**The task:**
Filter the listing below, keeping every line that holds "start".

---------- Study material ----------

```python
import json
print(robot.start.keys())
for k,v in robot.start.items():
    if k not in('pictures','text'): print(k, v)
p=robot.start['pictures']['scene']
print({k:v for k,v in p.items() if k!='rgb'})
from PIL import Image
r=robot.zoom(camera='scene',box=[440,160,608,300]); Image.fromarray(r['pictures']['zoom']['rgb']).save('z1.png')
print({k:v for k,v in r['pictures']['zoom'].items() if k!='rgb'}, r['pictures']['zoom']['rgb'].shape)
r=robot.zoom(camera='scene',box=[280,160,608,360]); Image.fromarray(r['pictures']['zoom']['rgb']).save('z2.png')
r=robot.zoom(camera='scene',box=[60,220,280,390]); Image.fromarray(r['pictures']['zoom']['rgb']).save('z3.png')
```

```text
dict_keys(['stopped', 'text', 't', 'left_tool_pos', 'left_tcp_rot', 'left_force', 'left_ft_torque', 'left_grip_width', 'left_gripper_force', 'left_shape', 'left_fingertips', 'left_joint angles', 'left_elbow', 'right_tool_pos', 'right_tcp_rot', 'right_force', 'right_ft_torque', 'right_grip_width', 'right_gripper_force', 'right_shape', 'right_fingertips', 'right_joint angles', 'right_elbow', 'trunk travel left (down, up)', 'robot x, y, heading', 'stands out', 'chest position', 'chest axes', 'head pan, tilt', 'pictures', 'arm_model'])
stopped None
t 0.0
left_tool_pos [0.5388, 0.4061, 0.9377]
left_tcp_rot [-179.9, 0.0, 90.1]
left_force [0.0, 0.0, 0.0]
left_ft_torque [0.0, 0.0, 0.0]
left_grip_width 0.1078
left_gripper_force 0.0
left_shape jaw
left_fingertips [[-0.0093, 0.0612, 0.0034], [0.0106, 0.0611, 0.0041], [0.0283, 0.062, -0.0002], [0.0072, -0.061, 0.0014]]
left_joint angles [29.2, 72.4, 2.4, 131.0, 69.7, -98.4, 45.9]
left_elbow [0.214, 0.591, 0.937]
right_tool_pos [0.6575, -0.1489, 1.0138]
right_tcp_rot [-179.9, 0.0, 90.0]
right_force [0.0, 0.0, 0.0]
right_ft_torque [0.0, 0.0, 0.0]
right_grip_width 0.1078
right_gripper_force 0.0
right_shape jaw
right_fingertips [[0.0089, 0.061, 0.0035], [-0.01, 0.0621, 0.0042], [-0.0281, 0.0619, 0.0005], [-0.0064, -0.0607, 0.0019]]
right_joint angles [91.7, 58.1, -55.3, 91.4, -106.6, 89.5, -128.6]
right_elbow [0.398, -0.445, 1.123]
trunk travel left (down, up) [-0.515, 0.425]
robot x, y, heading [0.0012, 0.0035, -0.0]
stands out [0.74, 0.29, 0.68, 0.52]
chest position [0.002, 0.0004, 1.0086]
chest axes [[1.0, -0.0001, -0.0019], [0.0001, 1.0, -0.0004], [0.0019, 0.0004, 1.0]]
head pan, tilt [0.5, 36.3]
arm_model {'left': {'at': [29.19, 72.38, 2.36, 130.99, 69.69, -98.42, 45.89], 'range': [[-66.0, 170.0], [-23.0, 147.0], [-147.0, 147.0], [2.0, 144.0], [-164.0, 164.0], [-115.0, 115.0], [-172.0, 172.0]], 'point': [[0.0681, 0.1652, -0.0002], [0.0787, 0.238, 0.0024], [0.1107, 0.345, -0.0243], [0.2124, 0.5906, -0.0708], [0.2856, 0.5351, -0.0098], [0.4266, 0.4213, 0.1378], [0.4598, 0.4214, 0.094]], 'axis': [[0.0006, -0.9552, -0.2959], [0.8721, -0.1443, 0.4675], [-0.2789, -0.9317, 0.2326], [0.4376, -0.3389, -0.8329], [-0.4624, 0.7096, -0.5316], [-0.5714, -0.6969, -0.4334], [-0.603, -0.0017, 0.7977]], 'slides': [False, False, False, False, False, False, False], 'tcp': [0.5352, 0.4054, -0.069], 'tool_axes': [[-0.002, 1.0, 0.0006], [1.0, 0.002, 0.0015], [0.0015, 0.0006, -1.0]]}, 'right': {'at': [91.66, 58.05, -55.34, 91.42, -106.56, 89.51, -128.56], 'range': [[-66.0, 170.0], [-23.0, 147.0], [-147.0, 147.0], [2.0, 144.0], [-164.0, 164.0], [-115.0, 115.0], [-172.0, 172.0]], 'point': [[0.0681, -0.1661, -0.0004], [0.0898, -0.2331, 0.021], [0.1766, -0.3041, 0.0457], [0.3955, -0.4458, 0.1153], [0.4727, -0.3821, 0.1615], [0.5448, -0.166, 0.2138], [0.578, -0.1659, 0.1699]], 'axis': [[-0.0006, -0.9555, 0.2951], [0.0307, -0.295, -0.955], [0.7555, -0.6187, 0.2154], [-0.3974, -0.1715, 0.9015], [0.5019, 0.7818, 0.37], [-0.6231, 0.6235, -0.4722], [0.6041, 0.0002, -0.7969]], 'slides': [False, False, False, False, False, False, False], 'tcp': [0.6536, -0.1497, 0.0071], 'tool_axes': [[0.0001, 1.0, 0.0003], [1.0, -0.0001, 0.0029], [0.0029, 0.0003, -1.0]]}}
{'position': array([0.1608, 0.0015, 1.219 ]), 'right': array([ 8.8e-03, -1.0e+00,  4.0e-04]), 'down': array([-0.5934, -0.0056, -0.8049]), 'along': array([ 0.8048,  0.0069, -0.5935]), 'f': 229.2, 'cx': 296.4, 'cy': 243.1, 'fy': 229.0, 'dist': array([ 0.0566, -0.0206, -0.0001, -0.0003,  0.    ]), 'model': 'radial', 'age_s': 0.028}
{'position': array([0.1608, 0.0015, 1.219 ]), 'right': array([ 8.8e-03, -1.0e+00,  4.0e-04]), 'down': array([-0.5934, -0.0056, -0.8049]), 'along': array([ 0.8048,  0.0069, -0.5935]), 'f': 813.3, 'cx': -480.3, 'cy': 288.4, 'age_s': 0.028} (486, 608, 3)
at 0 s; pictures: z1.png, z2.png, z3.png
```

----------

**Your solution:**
print(robot.start.keys())
for k,v in robot.start.items():
p=robot.start['pictures']['scene']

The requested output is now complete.